「事業計画書」が歯科開業・資金融資の成否を握る
見通しが甘い歯科開業計画には、金融機関は融資をしぶる
開業を決めたら、まずは場所、施設の確保、スタッフの採用にはどのくらいの費用がかかるか、あるいは、将来、いつ、どれぐらいの費用が必用になるのかなど、綿密に計画をたてることが大切です。融資を受ける際にも、事業の見通しが甘ければ金融機関からの融資は受けられません。金融機関が判断の材料にするのが「事業計画書」です。

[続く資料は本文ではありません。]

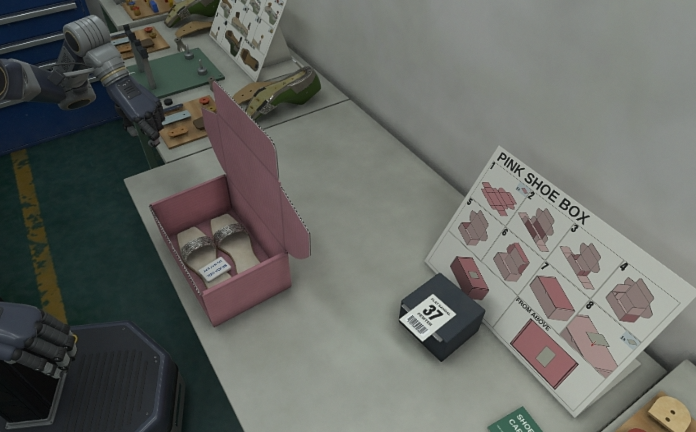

多くの歯科医師が利用する政府系金融機関でも融資に成功するのは2割ほどと言われます。融資を無事に受けるためにも、ポイントを抑えた事業計画書を作成したいものです。また、成功ストーリーのシナリオを描いてイメージを具体化することで、失敗を回避させることもできます。事業計画はおおむね、以下の流れで進めます。
【経営方針、医院コンセプトの決定】
「地域に密着した歯科医院にしたい」など、どんな医院にしていきたいのか、方向性を決めます。「患者様とのコミュニケーションを密にしていきたい」というのであれば、カウンセリングルームを設ける必要があるかもしれません。方向性が決まっていれば、後に内装や設備を決める際にも役立ちます。
【設備投資の決定】
開業にあたり必用になるのは、不動産取得にかかわる手数料をはじめ、内装工事費、医療設備、材料、什器備品、収納設備などです。これらは必ずしも、すべて開業時に揃っている必用はありません。開業後、徐々に買い揃えたり、リースを利用しても構いません。また、看板・電柱看板設備、広告宣伝費のほか、名刺、診察券、問診票、封筒、あいさつ状などの印刷物類、内覧会などのイベント費、ホームページの作成・運営費用も必要です。
【資金の確認・検討】
テナントを借り、チェアユニット3台の歯科医院を開業した場合、立地条件にもよりますが3000万~5000万円というのがひとつの目安になるでしょう。おしゃれな内観にしたい、グレードの高い医療機器を入れたいなど、要望次第で費用は高くなることもあります。そして、開業後、経営が軌道に乗るまでの準備として、4カ月から6カ月(600万~800万円)ほどの運転資金に加え、歯科医師会の入会費も準備する必要があります。
自己資金はいくら用意できるのか、金融機関の融資はいくら必用になるのか、把握することが大切です。自己資金の額に応じて、金融機関から担保や保証人を求められることもあります。
【決定】
いくつかのシミュレーションをつくり、その中から自らに合ったプランを選択、決定します。